This was not the rule at common law. Gregg v. Granby Mining & S. Co., 164 Mo. 616; 65 S. W. Rep. 312; Harrison v. Heathery, 6 Scott N. R. 735. "The election of a trustee of a mining corporation is a corporate act, and must be conducted in the manner required by the charter." State v. Curtis, 9 Nev. 325; M. M. D. 49. "An election at which all the stockholders are present, but a portion decline to participate, the same being held without the action of such presiding officer as the by-laws prescribed, is not a legal election." State v. Pettineli, 10 Nev. 141. "It is the legal right of any stockholder of a mining corporation that an annual election of trustees be held, without regard to the number of shares such stockholder may have." State v. Wright, 10 Nev. 167; M. M. D. 57.
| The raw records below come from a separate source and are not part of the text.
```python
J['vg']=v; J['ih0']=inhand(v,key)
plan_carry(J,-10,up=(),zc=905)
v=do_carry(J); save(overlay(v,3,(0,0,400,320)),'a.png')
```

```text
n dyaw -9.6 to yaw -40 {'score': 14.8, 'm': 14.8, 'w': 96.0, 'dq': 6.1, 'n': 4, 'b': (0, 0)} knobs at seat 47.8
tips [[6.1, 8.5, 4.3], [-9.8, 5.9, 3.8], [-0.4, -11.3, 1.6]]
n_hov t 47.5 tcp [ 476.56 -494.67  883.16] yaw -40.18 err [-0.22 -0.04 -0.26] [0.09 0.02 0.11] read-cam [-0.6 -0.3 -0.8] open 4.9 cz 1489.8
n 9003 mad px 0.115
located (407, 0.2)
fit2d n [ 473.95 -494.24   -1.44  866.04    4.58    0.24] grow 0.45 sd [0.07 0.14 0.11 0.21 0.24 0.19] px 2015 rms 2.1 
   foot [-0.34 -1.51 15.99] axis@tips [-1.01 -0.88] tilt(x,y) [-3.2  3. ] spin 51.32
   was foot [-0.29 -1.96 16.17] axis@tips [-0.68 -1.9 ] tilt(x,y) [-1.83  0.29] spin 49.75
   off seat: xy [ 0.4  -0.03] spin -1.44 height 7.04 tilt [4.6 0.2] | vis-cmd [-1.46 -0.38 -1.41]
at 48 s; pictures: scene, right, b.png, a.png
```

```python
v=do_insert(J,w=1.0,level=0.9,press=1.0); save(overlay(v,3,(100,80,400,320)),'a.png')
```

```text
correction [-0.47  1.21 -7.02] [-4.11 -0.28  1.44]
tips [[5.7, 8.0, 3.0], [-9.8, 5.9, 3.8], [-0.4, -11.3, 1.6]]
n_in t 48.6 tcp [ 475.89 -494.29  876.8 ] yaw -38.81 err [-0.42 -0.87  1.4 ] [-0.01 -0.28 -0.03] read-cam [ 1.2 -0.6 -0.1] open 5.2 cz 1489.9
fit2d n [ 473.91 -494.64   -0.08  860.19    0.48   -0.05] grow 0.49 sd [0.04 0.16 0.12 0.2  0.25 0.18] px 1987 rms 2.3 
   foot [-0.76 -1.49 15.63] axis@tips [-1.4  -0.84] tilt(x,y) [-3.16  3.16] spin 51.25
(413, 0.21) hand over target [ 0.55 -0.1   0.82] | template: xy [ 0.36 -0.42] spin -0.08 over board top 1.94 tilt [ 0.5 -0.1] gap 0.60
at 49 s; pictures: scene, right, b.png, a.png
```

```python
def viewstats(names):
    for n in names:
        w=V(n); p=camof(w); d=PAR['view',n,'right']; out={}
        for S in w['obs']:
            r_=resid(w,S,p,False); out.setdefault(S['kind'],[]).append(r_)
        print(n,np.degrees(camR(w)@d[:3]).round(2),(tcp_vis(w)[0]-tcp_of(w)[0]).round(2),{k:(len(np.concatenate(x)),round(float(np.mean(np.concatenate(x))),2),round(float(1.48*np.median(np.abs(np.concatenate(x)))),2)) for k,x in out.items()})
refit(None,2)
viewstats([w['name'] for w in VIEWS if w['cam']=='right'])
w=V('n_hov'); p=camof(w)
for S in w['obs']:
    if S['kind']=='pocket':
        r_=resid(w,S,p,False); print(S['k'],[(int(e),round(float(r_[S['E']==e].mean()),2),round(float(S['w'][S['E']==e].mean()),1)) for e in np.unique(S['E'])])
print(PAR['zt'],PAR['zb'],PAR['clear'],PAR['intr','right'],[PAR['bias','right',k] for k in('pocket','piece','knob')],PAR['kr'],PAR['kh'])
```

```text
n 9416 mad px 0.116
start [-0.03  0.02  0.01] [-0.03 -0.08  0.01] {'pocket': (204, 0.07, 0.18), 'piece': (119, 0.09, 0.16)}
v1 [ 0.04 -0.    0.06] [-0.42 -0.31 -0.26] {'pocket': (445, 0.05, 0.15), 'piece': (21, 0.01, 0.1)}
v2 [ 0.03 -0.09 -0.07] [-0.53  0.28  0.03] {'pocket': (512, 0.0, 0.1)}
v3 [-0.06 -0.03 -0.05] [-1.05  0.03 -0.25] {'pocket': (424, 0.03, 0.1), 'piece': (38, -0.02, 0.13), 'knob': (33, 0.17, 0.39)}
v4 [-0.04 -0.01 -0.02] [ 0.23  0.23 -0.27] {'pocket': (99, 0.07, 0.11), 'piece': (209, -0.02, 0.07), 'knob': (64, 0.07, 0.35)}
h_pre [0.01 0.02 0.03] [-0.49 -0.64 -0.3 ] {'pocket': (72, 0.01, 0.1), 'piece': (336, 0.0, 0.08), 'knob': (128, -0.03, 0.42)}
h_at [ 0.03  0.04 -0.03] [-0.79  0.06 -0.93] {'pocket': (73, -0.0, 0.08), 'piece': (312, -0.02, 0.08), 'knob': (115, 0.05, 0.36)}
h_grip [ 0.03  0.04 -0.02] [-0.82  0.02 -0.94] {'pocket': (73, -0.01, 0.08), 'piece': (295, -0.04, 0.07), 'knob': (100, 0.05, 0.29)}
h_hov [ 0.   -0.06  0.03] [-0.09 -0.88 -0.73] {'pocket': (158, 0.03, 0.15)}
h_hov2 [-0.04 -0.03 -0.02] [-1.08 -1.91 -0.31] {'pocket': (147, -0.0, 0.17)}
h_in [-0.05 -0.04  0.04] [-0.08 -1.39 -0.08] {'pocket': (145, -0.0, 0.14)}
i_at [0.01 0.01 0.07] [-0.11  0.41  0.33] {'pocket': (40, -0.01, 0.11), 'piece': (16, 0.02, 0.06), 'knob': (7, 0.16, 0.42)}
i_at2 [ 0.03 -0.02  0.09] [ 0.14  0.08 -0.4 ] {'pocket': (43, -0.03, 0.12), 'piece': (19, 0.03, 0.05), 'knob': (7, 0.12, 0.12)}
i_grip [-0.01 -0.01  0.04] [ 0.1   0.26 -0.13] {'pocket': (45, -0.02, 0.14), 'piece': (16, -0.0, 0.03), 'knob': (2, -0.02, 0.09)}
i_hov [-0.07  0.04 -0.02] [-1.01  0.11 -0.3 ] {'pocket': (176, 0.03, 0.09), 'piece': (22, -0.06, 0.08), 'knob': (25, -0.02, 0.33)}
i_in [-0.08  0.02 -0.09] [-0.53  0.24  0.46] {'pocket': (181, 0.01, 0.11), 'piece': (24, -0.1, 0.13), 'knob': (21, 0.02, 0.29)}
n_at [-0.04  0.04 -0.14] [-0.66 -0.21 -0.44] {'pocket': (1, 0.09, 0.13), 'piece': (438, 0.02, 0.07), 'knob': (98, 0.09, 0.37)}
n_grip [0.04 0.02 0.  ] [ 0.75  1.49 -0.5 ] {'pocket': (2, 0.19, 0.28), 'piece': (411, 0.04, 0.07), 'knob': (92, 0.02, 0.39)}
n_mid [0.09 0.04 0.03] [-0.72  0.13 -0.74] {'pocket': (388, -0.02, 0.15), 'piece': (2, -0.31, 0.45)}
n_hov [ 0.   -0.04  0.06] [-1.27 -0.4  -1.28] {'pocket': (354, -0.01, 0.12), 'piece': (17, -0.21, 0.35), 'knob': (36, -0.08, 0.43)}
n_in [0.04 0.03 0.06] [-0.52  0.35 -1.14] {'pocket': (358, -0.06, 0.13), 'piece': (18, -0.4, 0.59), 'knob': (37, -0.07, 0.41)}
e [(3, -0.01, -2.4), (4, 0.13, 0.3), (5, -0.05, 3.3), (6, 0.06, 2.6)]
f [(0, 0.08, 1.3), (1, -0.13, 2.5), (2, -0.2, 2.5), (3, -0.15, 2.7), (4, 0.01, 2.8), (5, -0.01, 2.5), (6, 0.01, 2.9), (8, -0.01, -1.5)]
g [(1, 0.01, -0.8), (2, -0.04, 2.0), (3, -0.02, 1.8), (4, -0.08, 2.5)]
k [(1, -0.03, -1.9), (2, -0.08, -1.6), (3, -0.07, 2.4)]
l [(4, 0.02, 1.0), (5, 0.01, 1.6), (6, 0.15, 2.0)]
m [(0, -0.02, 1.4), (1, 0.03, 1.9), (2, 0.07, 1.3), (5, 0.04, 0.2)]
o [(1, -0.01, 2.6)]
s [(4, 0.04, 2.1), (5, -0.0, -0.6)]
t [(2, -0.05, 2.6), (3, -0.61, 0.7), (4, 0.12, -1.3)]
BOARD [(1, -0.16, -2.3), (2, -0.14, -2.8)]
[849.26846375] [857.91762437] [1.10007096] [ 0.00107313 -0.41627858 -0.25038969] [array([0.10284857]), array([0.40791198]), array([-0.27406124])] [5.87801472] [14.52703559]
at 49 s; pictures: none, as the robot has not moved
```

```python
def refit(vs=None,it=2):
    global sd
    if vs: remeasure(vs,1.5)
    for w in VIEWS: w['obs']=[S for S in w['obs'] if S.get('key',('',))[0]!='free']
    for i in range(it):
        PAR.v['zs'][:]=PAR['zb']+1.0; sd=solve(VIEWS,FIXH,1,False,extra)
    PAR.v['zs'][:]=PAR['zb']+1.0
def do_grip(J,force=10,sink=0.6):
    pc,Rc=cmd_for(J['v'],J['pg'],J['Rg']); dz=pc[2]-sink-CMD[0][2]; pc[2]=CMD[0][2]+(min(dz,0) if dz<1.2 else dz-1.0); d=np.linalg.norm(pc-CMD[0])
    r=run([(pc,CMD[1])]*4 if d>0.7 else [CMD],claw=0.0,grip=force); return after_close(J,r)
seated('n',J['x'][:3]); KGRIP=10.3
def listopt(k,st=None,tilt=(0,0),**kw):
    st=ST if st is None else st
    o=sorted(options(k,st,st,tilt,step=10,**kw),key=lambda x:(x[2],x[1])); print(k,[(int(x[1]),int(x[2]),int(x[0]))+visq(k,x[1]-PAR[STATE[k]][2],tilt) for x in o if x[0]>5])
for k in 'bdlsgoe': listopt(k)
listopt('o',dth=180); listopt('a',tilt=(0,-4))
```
2 Wood Hyd. H. M. Co. v. King, 45 Ga. 34. All acts of officers are valid as to third persons, who had a right to demand the given act or who paid a consideration for it. Savage v. Ball, 17 N. J. Ch. 143.

3 Union Min. Co. v. Bank, 2 Colo. 248. Or the corporate minutes may be corrected by parol evidence of what actually occurred at the meeting. Gilroy Quartz Min. Co. v. Gilroy, 51 Cal. 341.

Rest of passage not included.